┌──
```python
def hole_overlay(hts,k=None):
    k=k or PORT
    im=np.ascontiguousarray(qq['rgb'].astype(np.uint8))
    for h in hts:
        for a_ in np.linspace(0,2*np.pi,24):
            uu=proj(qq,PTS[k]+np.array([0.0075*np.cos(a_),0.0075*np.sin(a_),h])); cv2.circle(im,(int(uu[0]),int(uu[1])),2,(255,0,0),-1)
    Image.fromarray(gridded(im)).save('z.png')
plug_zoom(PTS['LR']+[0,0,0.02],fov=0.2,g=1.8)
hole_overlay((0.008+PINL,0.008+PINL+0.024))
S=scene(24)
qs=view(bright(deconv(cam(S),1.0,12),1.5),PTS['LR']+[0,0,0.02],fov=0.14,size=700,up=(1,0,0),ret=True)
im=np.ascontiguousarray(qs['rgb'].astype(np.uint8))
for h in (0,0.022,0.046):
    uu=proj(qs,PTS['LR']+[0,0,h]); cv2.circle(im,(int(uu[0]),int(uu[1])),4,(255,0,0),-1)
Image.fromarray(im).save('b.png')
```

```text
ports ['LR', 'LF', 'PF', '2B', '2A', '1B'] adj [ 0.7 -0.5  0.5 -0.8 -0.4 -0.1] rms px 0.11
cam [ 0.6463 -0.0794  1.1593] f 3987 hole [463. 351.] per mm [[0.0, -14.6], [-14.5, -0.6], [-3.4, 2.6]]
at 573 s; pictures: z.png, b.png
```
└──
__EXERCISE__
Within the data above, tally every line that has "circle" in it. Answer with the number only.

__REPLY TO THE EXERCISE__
2